И старушка подымается, и с сухими, блестящими глазами, подняв голову, идет по коридору, чтобы опять завтра прийти сюда, чтобы опять терзаться муками тоски, воспоминаний, сомнения ибезнадежности.
ПРИМЕЧАНИЯ
Впервые напечатано под заглавием ‘Неправда жизни’ в ‘Журнале для всех’, 1902, No 12, стр. 1467—1476. Заглавие ‘Случай’ дано при включении во второй том ‘Рассказов’, изданных ‘Знанием’.

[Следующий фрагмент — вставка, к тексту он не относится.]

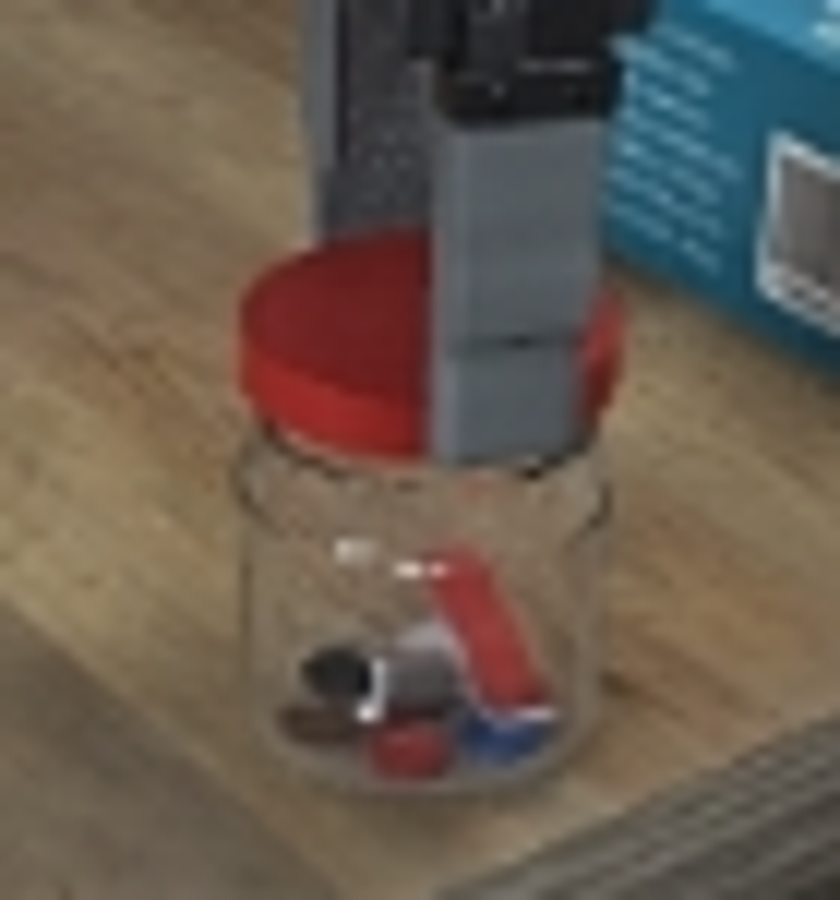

Серафимович позднее вспоминал: ‘Рассказ ‘Случай’ написан по материалу наблюдений, которые я делал в среде студенток высших женских курсов в Петербурге. Среди них я встречал честных девушек, искренно стремившихся к свету знания, искренно желавших отдать свои силы служению обществу. Но непреодолимо сковывали путы мелкой буржуазии, из которой они вышли. Я встречал таких, которые никак не могли увязать ‘концы’ с концами. Судьба их была трагична.
Тип дочери — сборный. Мне казалось, что обличение мещанского ‘гнёздышества’ лучше дойдет и будет более убедительно, если действие будет развернуто в среде не худших, а лучших представителей буржуазии. Даже природа более чуткого буржуазного человека не могла мириться с таким семейным эгоизмом: дочь всеми фибрами начинает ненавидеть свою мать за ее алчную, хищную любовь к ней, помешавшую ей спасти любимого доктора и устроить свою жизнь так, как ей нравится.
Проблема не из первостепенных и глубинных. Ну, ненавидит дочь мать,— какие потрясения от сего произойти могут? Однако колорит эпохи дан. Чувствуется все-таки, чем тогда люди жили, какими миазмами дышали: только бы себе получше, поудобней да побогаче устроиться, а на все остальное наплевать в высокой степени. И это вошло в плоть и кровь общества, стало двигающим для самых благонамеренных и добропорядочных старушек,— неписаный закон’ (т. III, стр. 375—376).